Sebastian Pokutta's Blog

Mathematics and related topics

Microbes outsmarting engineers/mathematicians (reloaded)

with one comment

A paper on solving combinatorial optimization problems with biological organisms made it into Science. The paper “Rules for Biologically Inspired Adaptive Network Design” by Atsushi Tero, Seiji Takagi, Tetsu Saigusa, Kentaro Ito, Dan P. Bebber, Mark D. Fricker, Kenji Yumiki, Ryo Kobayashi, and Toshiyuki Nakagaki explains that under certain circumstances, a certain microbe can reconstruct a version of the Tokyo rail system. From the abstract:

Transport networks are ubiquitous in both social and biological systems. Robust network performance involves a complex trade-off involving cost, transport efficiency, and fault tolerance. Biological networks have been honed by many cycles of evolutionary selectionpressure and are likely to yield reasonable solutions to such combinatorial optimization problems. Furthermore, they develop without centralized control and may represent a readily scalable solution for growing networks in general. We show that the slime mold Physarum polycephalum forms networks with comparable efficiency, fault tolerance, and cost to those of real-world infrastructure networks—in this case, the Tokyo rail system. The core mechanisms needed for adaptive network formation can be captured in a biologically inspired mathematical model that may be useful to guide network construction in other domains.

Whereas the authors do not claim any real (i.e., mathematical) optimality etc. and probably the solution quality is similar to solutions that one would obtain with simulated annealing or ant colony optimization, i.e., sub-optimal solutions in many cases, a well-read website, Spiegel Online belonging to the Spiegel magazine run a story about the article a couple of days ago giving the whole thing a slightly different touch – this reminded me very much of a blog post of Mike. The article starts with (in German – I will provide a hopefully faithful translation afterwards):

Was Ingenieure mit großem Aufwand versuchen, scheint für den Schleimpilz Physarum polycephalum eine Kleinigkeit: Verkehrswege möglichst effizient zu bauen.
Translation: What Engineers try to achieve with a lot of effort, is a trivial task for the slime mold Physarum polycephalum: The construction of efficient (traffic-) networks.
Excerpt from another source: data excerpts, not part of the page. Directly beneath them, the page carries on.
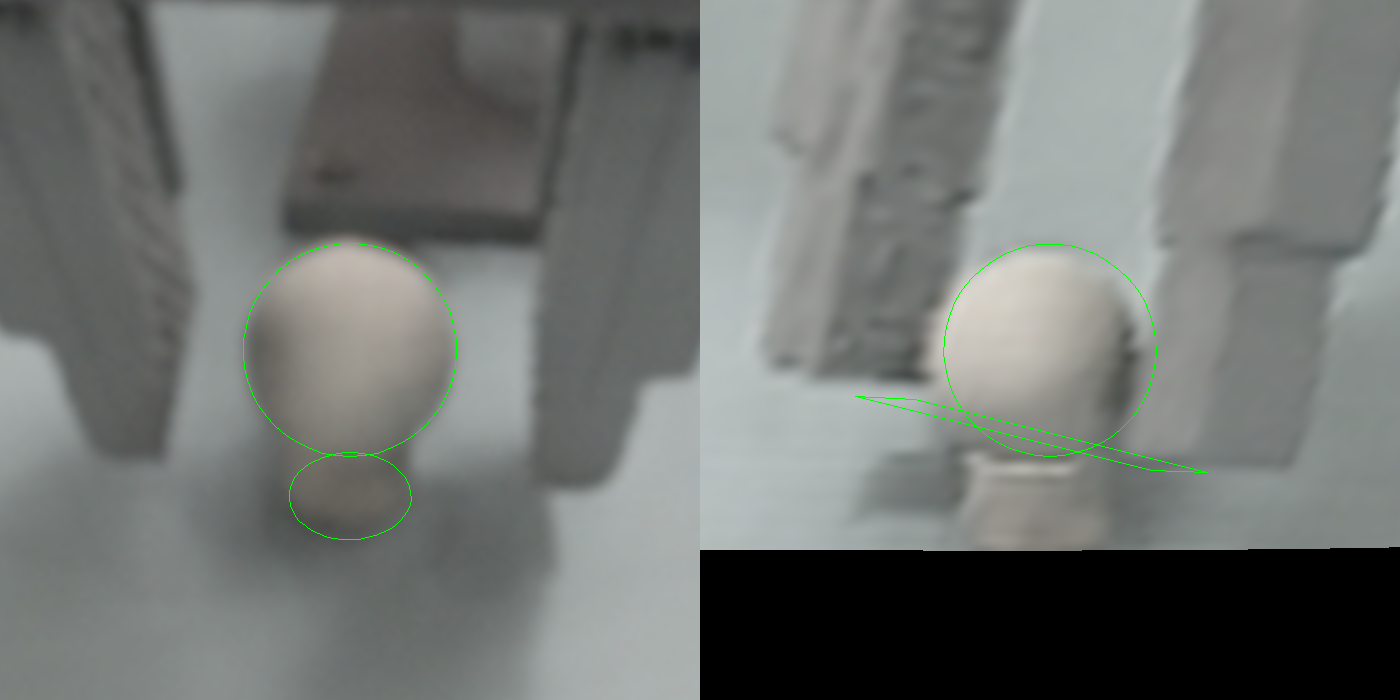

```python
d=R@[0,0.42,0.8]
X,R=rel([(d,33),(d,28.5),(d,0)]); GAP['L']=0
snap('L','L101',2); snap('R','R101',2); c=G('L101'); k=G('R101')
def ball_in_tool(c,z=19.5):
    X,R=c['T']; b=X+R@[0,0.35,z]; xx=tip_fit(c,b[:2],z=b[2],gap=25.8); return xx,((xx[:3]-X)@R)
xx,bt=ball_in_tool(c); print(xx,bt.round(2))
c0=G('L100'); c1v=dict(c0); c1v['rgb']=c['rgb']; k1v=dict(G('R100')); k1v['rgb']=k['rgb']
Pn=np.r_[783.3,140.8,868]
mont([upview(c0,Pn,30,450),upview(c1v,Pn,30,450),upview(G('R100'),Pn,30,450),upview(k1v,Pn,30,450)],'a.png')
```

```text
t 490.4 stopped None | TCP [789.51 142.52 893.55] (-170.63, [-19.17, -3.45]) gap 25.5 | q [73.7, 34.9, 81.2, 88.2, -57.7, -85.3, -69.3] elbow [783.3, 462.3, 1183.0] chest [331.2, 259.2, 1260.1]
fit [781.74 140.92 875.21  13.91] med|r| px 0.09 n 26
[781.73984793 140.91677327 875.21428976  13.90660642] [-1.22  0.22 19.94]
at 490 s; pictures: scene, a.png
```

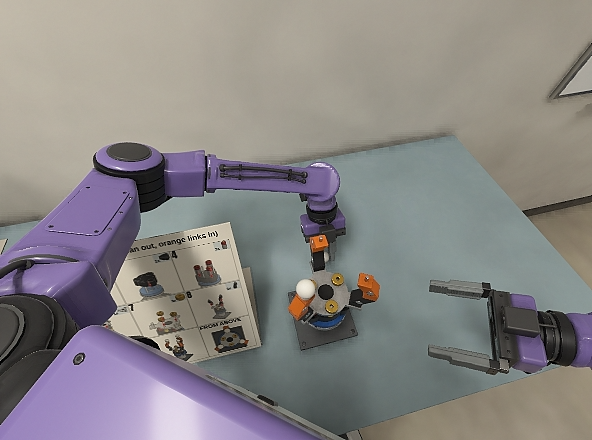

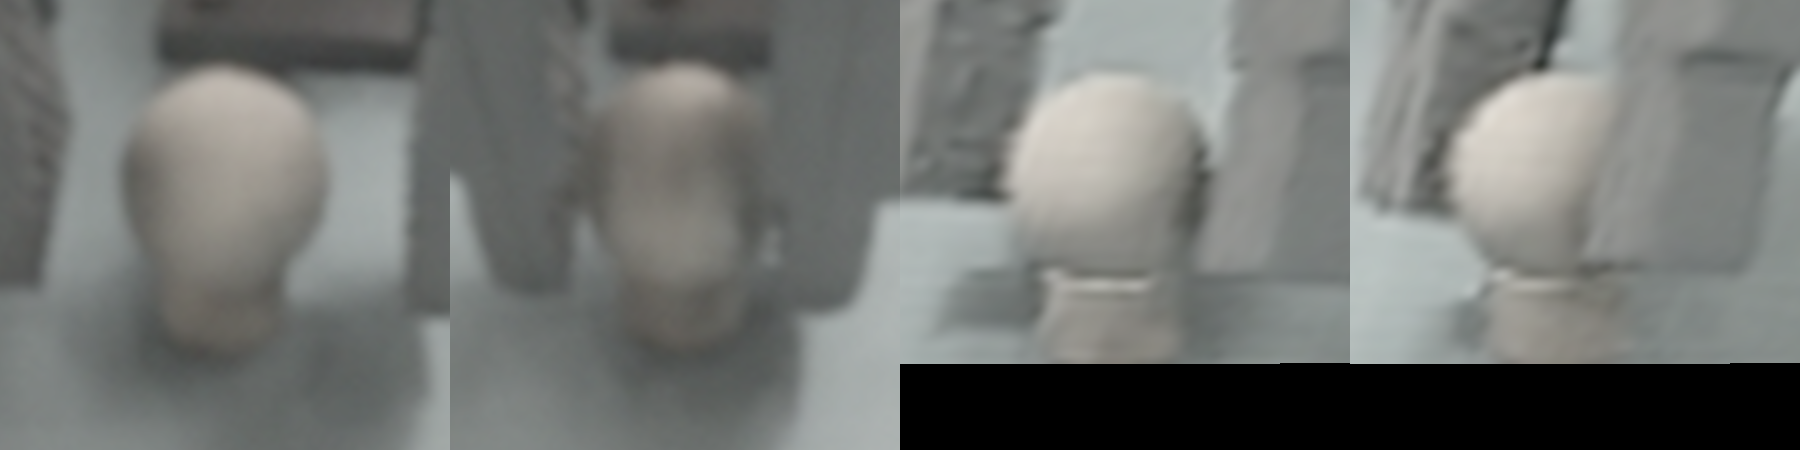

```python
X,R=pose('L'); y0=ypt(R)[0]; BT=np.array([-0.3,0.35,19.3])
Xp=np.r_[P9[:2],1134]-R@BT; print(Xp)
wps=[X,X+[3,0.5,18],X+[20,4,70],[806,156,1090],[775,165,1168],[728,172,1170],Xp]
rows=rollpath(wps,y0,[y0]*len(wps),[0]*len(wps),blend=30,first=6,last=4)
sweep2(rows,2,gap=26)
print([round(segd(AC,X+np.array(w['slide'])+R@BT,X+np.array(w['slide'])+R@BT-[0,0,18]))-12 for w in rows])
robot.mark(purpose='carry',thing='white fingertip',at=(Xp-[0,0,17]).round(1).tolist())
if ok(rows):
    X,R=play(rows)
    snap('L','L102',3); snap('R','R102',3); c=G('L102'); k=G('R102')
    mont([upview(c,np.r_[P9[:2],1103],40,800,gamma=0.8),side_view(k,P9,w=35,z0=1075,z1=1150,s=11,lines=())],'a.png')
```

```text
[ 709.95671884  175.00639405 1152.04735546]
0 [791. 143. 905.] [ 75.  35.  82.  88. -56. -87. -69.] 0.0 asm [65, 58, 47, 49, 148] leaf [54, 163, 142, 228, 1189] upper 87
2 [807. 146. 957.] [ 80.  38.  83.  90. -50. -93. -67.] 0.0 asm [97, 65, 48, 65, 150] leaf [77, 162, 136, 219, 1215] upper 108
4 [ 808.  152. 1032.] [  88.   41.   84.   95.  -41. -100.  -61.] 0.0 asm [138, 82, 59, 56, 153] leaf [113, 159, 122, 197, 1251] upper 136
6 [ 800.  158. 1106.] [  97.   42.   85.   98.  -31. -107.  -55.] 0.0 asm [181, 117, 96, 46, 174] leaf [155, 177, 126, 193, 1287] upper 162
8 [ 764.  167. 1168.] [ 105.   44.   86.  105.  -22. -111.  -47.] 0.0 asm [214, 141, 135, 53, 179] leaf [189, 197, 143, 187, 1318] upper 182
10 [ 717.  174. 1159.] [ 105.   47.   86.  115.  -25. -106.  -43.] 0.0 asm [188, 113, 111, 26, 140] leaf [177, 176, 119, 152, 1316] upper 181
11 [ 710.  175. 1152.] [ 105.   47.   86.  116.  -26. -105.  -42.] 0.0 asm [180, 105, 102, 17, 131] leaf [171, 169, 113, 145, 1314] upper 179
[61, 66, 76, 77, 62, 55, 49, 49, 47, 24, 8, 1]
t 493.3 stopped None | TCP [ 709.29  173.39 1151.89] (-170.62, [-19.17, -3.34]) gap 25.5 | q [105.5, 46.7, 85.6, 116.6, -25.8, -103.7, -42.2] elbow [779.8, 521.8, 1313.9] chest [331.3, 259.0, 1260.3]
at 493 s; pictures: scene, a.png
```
Here, the witty author already gives a first indication and an executive-style summary of his opinion. And just in case you haven’t got the point that engineers and in particular discrete optimization people are superfluous, money-eating artifacts of times where excess capital had to be burnt in order to keep inflation low, the author stresses his point even further by making clear that the microbe is really dumb.

Er gehört zu den ältesten Lebensformen – und Intelligenz würde man dem schleimigen Winzling wohl kaum zusprechen.
Translation: It (the microbe) belongs to one of the oldest life forms on earth and this little slimy thing is far from being intelligent.

If one takes a closer look at the article and especially the graph of the underlying network that the magic microbes reconstructed, the graph is almost trivial (from Fresh Photos):

If you checkout the spiegel online article which also provides pictures (I didn’t want to include those for obvious reasons), the time scale shows that obtaining the final solution took the magic microbe 26 hours. Needless to say that probably trivial branch-and-bound would do the job in less than 10 secs.

In times where it is chic to suck at mathematics, a stupid microbe outperforming a whole branch of engineering and mathematics provides perfect justification for dismissing mathematics as the most decadent form of barrenness. And what is really questionable, is that in times where mathematical illiteracy is responsible to a large extent (together with greed and dismissal of the principle of universality) for the latest financial meltdown there are still authors that somewhat give the impression that the underlying mathematical problems are trivial and provide a jaded view.

We need a wikipedia page for that, distinguishing folklore optimization (yeah, every pseudo-consulting outlet does optimization) and mathematical optimization. Something that really distilles the point. Unfortunately, this page here is not really informative for the non-expert!!

One Response

Subscribe to comments with RSS.

  1. In 2008, Toshiyuki Nakagaki, Hiroyasu Yamada, Ryo Kobayashi, Atsushi Tero, Akio Ishiguro, and Ágotá Tóth received the Ig Nobel Prize “for discovering that slime molds can solve puzzles.” The reference provided at http://improbable.com/ig/winners/ is this article in Nature:

    “Intelligence: Maze-Solving by an Amoeboid Organism,” Toshiyuki Nakagaki, Hiroyasu Yamada, and Ágota Tóth, Nature, vol. 407, September 2000, p. 470.

    From the abstract:

    “Here we show that this simple organism has the ability to find the minimum-length solution between two points in a labyrinth.”